Jerry Seinfeld disse em tempos que para se ser taxista em Nova Iorque bastava ter uma cara e um nome com 3 consoantes seguidas. Passa-se o mesmo com o exercício de opinião. Hoje em dia, uma conta numa rede social chega. Dá-se inclusivamente o caso, ainda mais curioso, de o sujeito não ter uma opinião, mas transmiti-la na mesma, dando mundos ao mundo enquanto se sujeita ao apertado escrutínio da comunidade. De Barack Obama a Samuel Massas, passando por António José Seguro, todos partilham uma certeza: esse adágio do “penso, logo existo” é um disparate. Existe quem está na rede, de preferência a fazer um figurão.
Ban Ki Moon, secretário geral das Nações Unidas, foi nesta cantilena e diz que é preciso dar espaço à “geração facebook”. Primeiro, é de notar que, pela primeira vez na história das declarações infelizes, alguém me associa a um grupo de pessoas que inclui a minha mãe, os organizadores daquela manifestação contra cenas em Março, e o Hélio Imaginário. Ban Ki Moon foi parco em explicações, o que por um lado é chato, porque adoro ouvir sul-coreanos a falar inglês, mas é também positivo, porque me permite interpretar a sua declaração como bem entender.

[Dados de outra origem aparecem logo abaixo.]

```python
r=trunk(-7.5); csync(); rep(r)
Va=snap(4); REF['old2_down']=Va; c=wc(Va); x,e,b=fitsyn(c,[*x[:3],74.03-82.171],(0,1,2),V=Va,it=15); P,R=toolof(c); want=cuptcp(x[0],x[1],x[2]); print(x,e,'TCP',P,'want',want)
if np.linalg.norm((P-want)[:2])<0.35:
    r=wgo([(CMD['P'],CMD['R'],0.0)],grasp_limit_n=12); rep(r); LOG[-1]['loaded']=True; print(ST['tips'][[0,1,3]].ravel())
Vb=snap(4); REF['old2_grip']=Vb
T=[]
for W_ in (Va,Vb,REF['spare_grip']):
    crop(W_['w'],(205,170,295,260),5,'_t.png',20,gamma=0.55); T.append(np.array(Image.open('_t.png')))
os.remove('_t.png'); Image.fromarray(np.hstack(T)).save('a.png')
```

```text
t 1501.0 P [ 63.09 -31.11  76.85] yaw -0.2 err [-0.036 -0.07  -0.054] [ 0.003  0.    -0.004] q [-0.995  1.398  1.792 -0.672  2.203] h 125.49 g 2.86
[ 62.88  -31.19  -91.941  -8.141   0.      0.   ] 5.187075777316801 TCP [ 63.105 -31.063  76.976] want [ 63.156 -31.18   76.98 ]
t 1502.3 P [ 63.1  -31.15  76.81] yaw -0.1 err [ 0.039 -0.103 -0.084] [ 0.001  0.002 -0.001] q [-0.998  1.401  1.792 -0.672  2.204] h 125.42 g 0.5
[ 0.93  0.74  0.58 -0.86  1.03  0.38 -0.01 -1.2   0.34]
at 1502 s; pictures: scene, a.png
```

Ponto um: é necessário dizer que sim, a minha mãe parece muito mais nova do que é, mas já tem idade para ter juízo. Há um abismo geracional entre nós; prova disso é o facto dela gostar verdadeiramente do Demis Roussos e eu apenas gostar ironicamente, preferindo antes os sábios ensinamentos de um Morrissey. Por outras palavras: a minha mãe pertence a uma geração essencialmente feliz, ao passo que eu pertenço a uma geração que cultiva a infelicidade, ou desassossego, se quisermos soar mais complexos quanto ao facto de estarmos fodidos com a vida. Demis Roussos, 1 – Morrissey, 0.
Depois, há os manifestantes de 12 de Março, pessoas que simbolizam o novo empreendedorismo português, e das quais não me poderia sentir
mais distante, tanto no que diz respeito à ideologia como à dificuldade em explicar essa mesma ideologia, se alguém me perguntar. Quem me conhece sabe bem que pertenço a uma outra leva de indivíduos, pessoas também na casa dos vintes e trintas disponíveis, isso sim, para substituir os mais velhos na função de responsável por-esta-merda-continuar-como-está. Enquanto o país não andar para a frente, estou eu a progredir. Processem-me.
Por último, Hélio Imaginário, um ajudante de cozinheiro anafado que caiu a andar de skate. Segundo a imprensa especializada em notícias com um piadão dos diabos, sensivelmente toda, a resposta das Caldas da Rainha a Johnny Knoxville já é o vídeo português mais visto de sempre. A coisa, para quem ainda não viu (e respira), retrata de forma ímpar os últimos 35 anos da história económica e política portuguesa, até ao mundo globalizado de hoje (ver sodomia e saudade na Wikipedia). Uma estrada inutilizada, provavelmente paga com fundos da UE, e um tipo com demasiada bazófia e uma duvidosa ausência de temor, vulgo esperança/optimismo, espeta-se ao comprido num terreno propício à exploração agrícola, uma técnica de subsistência popular no século passado. Ban Ki Moon sabia, afinal, do que falava, e eu seria doido e imprevisível se não terminasse este texto com um absoluto e sonoro “SOMOS TODOS O HÉLIO.”